Above my place was a neglected lookout tower with a rusty jungle gym that no kids played on. Only the local grumpy old men with their Onecup Ozeki sake would sit on the benches. A short walk from the abandoned beauty spot, there was a decrepit farm house built in the old style, clay over bamboo on a cedar frame. The plaster was falling away exposing the bamboo ribs of the walls. It looked like a half-eaten carcass to me, the roof a ratty mane of reeds and invading kudzu vines.

Metropolis this week features the phenomenon of ruined places in Japan. The splendour of the bubble economy of the late 80s is faded, the birthrate is falling off, and the rural population is mostly old farm people. That leaves a lot of abandoned, ruined buildings. Sometimes whole communities or recreation areas are forgotten.  Check out Gunkanjima, once a thriving island city, now completely abandoned.

I used to marvel at how Japan's rail system could get you anywhere, or at least within striking distance of where you want to go. I was stunned when I saw the photos of the Okutama Ropeway which is within Tokyo proper. There are places the tracks won't take you.

Nova's ugly business practice brought to light

I just tell it like I see it. Here's the latest on Nova.

The Independent out of Britain reports on the plight of ex-pat English teachers stranded by collapse of Japan's Nova schools. The Nambu Foreign Worker's Caucus is soliciting donations for a relief fund for Nova teachers and a "Lessons for food" campaign. Former company president Sahashi is being questioned by the ministries regarding failure to pay staff. The Japan Times in an opinion piece describes how Nova failed due to recklessness on the part of the executives.

If you look at the books, it appears that Nova was sinking all that money from student fees into real estate investments rather than back into the company, human resources and overhead. Some analysts are pointing to the huge advertising costs Nova incurred for it's television ad campaign as a budget killer. Meanwhile, research companies show that the conversation school market became saturated and actually declined since the early part of the decade.

What it all boils down to is that Nova was run badly in a saturated market and failed. It's a shame so many students, teachers and support staff are being hurt by the fallout.

I'm seeing the fallout in my daily life, too. Nova's Kashiwa branch looked deserted this week, my business English student who I tutor on Sunday says his conversation tutor, a Nova worker, went home last week, and the company I work for is innundated by email from former Nova workers looking for full time jobs.

Hope for change in Japanese schools

Friday, when I walked into the school which I will now refer to as JHS, the teachers in charge threw yet another curve ball in the form of Change of Plan. I've been teaching this Friday one-lesson gig off and on since April, and initially I was asked to teach TOEIC Bridge Test preparation. Secretly I grumbled but went along with this out of loyalty to my company which placed me there and the offer of a look-see inside another institution.

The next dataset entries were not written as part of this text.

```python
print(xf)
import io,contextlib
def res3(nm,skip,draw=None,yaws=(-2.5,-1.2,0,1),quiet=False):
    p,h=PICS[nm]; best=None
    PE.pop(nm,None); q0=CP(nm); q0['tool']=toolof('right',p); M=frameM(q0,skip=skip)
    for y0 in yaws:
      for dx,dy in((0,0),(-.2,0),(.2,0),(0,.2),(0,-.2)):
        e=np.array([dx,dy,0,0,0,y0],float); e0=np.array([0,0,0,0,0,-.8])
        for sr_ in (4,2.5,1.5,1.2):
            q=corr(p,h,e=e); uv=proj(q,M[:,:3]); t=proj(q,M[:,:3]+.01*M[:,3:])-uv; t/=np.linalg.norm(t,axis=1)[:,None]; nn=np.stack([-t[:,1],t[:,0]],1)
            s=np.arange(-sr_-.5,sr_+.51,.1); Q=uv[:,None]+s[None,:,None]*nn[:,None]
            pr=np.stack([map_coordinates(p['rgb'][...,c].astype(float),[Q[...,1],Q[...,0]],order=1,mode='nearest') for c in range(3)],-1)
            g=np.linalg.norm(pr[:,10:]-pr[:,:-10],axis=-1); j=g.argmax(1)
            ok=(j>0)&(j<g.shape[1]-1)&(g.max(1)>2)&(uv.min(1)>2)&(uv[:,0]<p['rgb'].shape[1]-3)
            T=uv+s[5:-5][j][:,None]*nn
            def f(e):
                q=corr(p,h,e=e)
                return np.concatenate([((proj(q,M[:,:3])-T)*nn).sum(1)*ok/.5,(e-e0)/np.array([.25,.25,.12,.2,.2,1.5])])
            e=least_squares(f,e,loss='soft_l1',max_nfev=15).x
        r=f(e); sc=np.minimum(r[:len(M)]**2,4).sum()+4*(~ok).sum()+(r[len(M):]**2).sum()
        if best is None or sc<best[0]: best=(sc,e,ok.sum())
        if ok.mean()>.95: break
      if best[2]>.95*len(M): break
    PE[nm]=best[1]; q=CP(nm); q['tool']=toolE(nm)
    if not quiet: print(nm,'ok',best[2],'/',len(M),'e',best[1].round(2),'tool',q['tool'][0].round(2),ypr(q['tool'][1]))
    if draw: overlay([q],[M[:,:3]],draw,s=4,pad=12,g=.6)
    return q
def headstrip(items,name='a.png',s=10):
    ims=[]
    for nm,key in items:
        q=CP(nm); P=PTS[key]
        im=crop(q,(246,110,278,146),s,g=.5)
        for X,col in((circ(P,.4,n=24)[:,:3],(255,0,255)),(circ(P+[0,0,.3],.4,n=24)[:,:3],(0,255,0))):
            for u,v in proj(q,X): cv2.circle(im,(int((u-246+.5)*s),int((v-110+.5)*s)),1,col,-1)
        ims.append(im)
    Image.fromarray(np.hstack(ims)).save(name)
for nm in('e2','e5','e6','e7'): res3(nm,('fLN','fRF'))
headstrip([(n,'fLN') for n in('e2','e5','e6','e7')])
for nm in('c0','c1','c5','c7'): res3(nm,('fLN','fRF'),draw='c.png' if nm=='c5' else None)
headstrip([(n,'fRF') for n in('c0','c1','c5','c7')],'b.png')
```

For the first five lessons, we worked from paper bits - pair works, whole class mixers and the like - that I'd made myself based on the moribund materials required, namely a big, thick test preparation book, mostly in Japanese, produced by ETS. Boring, unhelpful, and darned hard for a group of eager yet frustrated junior high girls.

What a relief to be told, after summer vacation, that we could leave the test book behind. I puttered at the computer, and after much mulling over ELT journal articles, my own previous work teaching writing at another school, I produced a report summarizing the background of TOEIC testing and issues, and wrote a syllabus.

Nobody from JHS got back to me except the foreign teacher who I kindly asked to proof read.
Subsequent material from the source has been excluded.